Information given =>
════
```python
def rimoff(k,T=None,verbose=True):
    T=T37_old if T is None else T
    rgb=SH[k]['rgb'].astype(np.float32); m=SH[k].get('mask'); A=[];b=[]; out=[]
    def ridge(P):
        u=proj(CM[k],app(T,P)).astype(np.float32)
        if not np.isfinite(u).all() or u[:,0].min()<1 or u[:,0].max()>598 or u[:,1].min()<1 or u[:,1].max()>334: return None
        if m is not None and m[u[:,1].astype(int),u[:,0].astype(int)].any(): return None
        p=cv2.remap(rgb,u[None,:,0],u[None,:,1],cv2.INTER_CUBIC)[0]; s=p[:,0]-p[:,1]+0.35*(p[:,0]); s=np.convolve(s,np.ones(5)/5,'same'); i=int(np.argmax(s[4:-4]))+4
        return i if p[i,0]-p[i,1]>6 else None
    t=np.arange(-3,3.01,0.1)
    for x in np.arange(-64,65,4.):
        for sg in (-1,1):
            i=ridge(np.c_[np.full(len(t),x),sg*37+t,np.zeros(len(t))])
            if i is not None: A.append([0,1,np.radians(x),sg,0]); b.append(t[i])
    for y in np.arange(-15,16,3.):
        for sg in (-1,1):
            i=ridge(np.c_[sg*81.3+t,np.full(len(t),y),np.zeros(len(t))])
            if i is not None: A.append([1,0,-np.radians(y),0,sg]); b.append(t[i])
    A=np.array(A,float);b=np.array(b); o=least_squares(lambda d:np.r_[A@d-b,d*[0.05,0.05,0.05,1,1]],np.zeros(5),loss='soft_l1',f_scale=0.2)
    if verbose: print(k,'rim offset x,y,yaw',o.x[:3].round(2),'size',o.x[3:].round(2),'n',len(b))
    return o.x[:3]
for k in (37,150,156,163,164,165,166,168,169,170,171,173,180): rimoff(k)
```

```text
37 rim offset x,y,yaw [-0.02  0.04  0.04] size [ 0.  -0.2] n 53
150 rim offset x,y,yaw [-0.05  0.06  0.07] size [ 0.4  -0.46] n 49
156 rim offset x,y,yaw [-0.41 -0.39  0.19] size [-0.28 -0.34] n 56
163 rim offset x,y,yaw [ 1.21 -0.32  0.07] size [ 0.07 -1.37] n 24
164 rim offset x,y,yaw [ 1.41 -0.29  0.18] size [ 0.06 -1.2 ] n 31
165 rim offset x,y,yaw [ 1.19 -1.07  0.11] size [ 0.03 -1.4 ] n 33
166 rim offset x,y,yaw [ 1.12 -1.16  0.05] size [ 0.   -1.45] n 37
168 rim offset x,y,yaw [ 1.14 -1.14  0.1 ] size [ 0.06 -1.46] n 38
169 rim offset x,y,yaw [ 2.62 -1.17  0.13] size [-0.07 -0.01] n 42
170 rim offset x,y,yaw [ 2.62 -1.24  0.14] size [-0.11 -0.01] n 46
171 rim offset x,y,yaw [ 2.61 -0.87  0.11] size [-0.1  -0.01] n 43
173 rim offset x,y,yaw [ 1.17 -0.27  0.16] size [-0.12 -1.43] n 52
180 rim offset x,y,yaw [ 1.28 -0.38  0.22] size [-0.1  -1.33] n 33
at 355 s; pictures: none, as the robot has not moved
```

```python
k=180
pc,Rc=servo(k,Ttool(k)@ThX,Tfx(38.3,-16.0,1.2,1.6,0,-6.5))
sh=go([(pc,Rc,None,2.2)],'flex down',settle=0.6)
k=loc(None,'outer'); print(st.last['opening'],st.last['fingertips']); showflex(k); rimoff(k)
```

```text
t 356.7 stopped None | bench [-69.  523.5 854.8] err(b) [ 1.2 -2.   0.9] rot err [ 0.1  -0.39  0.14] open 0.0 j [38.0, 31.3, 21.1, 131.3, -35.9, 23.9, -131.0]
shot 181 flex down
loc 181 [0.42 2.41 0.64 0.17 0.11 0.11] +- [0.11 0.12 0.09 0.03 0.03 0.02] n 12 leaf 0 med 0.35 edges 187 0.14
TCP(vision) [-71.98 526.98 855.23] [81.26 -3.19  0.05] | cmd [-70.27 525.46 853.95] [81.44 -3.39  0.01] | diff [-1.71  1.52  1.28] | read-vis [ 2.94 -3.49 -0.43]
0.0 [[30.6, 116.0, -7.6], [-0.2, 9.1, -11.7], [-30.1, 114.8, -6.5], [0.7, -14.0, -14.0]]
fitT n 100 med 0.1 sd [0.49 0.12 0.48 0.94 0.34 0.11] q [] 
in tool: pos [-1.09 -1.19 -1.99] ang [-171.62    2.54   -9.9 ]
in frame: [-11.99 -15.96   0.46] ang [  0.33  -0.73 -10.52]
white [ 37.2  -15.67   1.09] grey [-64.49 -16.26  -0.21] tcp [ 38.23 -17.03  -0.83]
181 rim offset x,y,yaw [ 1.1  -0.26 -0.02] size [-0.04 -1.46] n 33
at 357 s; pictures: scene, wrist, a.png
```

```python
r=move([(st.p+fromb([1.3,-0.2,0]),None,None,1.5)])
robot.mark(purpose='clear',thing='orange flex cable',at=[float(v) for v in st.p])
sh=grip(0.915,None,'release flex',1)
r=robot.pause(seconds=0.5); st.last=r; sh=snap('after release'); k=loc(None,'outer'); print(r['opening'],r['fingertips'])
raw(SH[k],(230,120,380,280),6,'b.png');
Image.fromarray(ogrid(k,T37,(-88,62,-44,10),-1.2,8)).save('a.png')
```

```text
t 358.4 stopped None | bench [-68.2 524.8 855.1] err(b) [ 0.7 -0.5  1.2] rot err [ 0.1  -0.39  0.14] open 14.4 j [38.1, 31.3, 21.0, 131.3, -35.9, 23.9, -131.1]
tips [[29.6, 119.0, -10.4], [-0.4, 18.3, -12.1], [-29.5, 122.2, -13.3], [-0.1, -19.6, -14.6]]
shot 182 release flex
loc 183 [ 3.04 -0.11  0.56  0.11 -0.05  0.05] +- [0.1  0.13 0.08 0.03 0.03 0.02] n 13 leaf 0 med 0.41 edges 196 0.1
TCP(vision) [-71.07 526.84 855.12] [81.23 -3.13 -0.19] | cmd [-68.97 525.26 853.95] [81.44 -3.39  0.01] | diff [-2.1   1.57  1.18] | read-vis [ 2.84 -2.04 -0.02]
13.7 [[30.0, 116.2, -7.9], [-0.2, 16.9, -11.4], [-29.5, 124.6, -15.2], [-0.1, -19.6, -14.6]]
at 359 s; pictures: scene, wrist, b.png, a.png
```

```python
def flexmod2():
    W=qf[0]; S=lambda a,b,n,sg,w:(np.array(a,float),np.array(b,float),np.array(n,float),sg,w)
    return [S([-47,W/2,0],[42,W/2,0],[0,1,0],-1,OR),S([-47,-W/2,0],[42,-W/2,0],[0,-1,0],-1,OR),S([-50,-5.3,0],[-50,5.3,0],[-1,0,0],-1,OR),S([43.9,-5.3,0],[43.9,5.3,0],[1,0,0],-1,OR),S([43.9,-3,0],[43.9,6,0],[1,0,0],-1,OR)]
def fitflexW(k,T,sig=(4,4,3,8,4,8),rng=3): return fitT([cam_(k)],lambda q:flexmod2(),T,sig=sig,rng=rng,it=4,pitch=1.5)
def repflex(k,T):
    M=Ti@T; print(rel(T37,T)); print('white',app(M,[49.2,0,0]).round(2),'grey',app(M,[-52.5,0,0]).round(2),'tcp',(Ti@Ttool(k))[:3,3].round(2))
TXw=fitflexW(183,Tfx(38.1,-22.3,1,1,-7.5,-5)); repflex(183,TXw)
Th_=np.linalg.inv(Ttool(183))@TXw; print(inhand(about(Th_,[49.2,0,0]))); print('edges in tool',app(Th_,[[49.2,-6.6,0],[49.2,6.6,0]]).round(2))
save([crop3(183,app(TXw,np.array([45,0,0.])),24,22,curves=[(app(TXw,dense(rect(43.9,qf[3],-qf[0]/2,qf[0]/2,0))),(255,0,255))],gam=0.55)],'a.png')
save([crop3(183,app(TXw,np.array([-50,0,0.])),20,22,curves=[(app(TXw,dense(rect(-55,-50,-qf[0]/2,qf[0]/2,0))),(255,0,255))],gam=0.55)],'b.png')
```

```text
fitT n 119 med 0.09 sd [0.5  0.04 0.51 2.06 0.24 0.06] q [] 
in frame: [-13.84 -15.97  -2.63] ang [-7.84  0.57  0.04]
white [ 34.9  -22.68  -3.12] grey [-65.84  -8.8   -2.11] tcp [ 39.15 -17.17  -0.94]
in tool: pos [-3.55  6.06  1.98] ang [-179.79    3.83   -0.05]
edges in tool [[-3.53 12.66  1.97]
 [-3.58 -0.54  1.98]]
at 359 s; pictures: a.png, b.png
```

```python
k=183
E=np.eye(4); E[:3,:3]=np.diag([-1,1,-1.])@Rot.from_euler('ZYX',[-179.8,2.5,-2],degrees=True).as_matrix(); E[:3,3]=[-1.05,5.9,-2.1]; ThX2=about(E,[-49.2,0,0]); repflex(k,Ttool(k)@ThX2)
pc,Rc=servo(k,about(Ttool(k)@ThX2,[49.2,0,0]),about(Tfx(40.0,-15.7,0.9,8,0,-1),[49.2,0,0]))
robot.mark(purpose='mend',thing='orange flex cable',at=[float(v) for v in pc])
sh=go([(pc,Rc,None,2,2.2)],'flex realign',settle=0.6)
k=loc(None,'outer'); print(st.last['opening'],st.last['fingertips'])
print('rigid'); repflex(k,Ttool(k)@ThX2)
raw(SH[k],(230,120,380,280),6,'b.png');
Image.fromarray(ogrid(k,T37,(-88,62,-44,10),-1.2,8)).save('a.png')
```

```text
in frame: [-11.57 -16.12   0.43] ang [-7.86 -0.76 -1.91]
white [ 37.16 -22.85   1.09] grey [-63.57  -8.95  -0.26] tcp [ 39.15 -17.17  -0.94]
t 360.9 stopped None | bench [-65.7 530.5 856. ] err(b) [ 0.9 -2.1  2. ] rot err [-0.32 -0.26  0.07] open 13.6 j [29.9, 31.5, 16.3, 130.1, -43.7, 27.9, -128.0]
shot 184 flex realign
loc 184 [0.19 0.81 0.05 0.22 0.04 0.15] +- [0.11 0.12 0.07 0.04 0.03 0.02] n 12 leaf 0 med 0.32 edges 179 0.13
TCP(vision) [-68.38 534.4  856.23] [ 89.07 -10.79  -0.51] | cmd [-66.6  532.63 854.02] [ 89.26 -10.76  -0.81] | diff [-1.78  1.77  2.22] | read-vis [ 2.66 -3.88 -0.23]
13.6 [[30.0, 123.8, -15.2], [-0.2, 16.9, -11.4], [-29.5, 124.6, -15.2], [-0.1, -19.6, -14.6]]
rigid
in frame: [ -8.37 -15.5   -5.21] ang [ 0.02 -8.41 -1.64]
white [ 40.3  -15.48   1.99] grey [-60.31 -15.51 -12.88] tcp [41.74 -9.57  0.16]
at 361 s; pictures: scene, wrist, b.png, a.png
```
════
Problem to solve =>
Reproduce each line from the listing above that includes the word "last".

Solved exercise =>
k=loc(None,'outer'); print(st.last['opening'],st.last['fingertips']); showflex(k); rimoff(k)
r=robot.pause(seconds=0.5); st.last=r; sh=snap('after release'); k=loc(None,'outer'); print(r['opening'],r['fingertips'])
k=loc(None,'outer'); print(st.last['opening'],st.last['fingertips'])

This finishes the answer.